この時のSLDの表示していた残り時間は1分。下手すれば彼らはアウトだったかもしれないが焦りの表情ではない。そして、同時にアナウンスが入る。

 

「えー、全一年生の入室を確認しました。後は皆さんにお任せします。本日はこれにて帰宅許可を出します。お疲れ様でした」

この主は小早川先生。ブツッとマイクの電源が切れたと同時にSLDにメールが入る。

送信者名は『学校』。内容は部隊の役振りと、今後の予定。

部隊割り振りでは隊長職を任されている。

「あー、自己紹介でもしようか。オレは赤柱信。能力は『弾丸予測』」

「じゃ、次は私。紫花来華。能力は『未来予知』。って言っても5秒ぐらいだけどね」

次、白髪長髪の君。と来華が壁によりかかり立っている同級生に順を振る。

こういうところで気が使えるのはコイツのいいとこだよな。

白髪の少年はもたれかかるのをやめ、姿勢よく立つ。

身長は完全にオレより上で180ぐらいある。

「白井翼。『身体強化』。で、こいつが」

「灰崎龍悟。『竜人化』」

白井の隣に立っていた奴は言葉少なくそう答える。

鍛えているのか制服はオレの様に隙なく、ピシッと張っている

「最後は僕ね。黄原誠作郎。技工士(エンジニア)志望で『睡眠不要体質』」

ゴーグルを首から下げた少年は元気そうに答え、SLDを触り始めた。

黄原の「エンジニア」(正式に技工士)とは簡単に言えば機械・システム周り全般のメンテナンスや開発を行う、表には出ない裏方のような仕事をする役目である。破損した武器の修復・部隊に必要な装備の用意なんかを対応してくれる。

 

来華にあてられた「オペレーター」(正式には支援員)は現地で活動する隊員のサポート。周辺状況や仲間の状態を管理し戦況を支える。

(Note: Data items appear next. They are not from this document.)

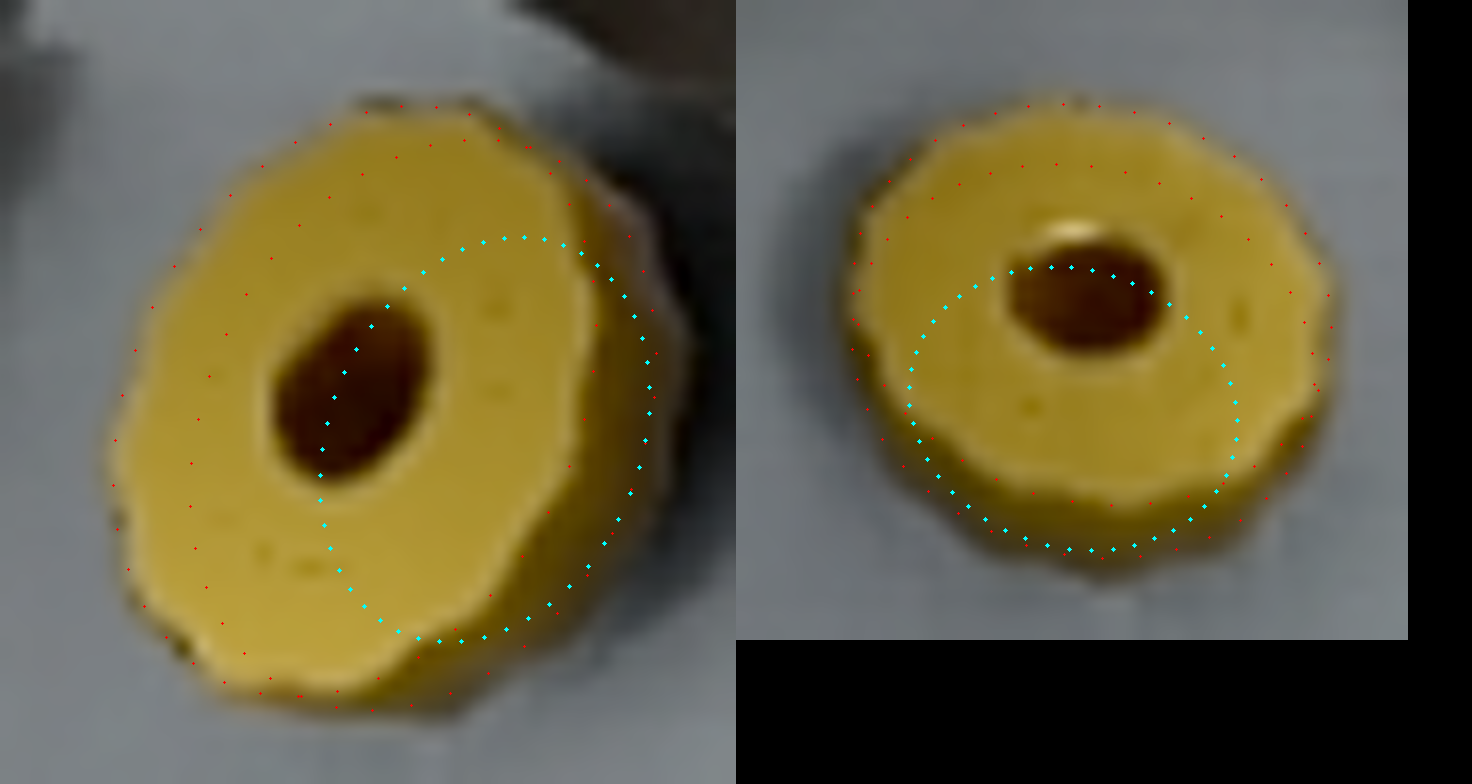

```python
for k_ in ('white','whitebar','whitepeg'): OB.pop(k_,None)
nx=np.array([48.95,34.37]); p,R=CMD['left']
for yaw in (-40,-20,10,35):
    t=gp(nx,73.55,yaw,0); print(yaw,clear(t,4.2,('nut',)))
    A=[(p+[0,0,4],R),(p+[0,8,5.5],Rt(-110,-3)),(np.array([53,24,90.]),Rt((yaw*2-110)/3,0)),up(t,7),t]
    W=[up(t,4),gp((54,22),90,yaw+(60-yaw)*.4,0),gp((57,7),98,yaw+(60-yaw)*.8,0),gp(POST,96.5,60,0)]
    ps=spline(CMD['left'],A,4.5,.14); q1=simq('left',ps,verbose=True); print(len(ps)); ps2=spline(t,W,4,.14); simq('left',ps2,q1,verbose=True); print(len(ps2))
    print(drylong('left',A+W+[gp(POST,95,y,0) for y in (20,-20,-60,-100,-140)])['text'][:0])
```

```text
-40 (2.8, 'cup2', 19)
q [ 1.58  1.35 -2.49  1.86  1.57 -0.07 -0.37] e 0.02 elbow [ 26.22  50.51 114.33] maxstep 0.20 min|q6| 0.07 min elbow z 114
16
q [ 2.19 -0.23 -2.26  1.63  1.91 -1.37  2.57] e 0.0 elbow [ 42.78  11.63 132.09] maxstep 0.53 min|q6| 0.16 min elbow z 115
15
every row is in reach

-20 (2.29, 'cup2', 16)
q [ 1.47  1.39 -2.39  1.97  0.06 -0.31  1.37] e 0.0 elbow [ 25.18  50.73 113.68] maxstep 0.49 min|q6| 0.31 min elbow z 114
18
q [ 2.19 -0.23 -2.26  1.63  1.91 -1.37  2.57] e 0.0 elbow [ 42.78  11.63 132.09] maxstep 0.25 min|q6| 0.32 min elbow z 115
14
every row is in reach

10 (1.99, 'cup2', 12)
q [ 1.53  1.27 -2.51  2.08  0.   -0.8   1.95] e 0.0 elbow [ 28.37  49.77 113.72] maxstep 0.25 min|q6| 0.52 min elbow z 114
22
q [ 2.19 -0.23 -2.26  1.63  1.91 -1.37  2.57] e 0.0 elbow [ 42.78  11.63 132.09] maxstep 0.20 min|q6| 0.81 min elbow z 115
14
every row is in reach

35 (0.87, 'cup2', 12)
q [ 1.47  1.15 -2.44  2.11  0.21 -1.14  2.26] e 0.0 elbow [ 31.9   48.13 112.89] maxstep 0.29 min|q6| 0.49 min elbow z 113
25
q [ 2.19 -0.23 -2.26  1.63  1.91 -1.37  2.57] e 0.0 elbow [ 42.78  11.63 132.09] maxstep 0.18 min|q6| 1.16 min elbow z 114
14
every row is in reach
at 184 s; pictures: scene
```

他にも複数の部隊と連携する際、各部隊の情報共有が円滑に行えるようにするなど、状況によっては現場隊員並みに忙しい頭脳職。

 

部屋の中央にある作戦用の机はSLDと連携させることができる仕組みになっている。

その機能を使い送られてきたメールの内容を机に表示し共有する。

最初はどの部隊も隊長・隊員2名・オペレーター・技工士。計5名が標準のようだ。

隊や生徒の欠員状態や身体状況に応じて、多少の入れ替えはあるとのこと。

だが、よほどのことがない限り、解隊はせず、3年間初期メンバーで頑張ってと書かれている。

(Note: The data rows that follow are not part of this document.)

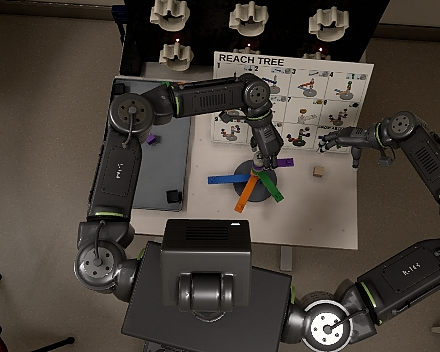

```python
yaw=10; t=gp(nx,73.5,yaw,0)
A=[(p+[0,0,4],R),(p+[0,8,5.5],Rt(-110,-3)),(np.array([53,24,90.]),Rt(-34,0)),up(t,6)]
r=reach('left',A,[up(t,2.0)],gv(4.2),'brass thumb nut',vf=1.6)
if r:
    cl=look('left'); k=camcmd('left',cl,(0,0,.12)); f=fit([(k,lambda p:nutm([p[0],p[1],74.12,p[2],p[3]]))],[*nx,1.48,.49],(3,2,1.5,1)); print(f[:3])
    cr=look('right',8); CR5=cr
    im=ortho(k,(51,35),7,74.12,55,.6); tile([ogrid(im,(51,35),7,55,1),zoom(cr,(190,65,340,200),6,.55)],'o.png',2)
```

ちなみに、隊長の選定基準は学園サイドの独断と偏見であり、隊長役を誰かに回すことは禁止とされている。

 

「で、部隊活動ってのはどうすればいいんだ」

全員が内容を一読し、話を始めたのは白井。

「その辺は私から。部隊活動は学園から配られる任務をこなしていくみたい。最初の難易度は低めね」

オペレーター用のデスクに戻っていた紫花の説明は続く。

難易度は5段階(A-E)で分けられ、難易度が高ければ達成が難しいということだ。

配布される任務は学園がこれまでの部隊活動を鑑みて各部隊に応じて変化する。

優秀であれば高難易度に、そうでなければ低難易度を受注する事に成る。

 

「要は、高難易度をクリアすれば上に行けるわけだな」

「早い話はそうだね。でも、まだ高難易度なものはないみたいだよ」

紫花はPC画面をスクロールし、現在配布中の任務を確認する。

内容は紫花の言う通り、戦闘的なモノはなく担当区域のパトロールなどだ。

戦闘能力の低い学生にはパトロールをさせ、異常があれば本職の隊員たちに伝達し対処といった流れだろう。人手不足を学生で補うのはいい判断だとオレは思う。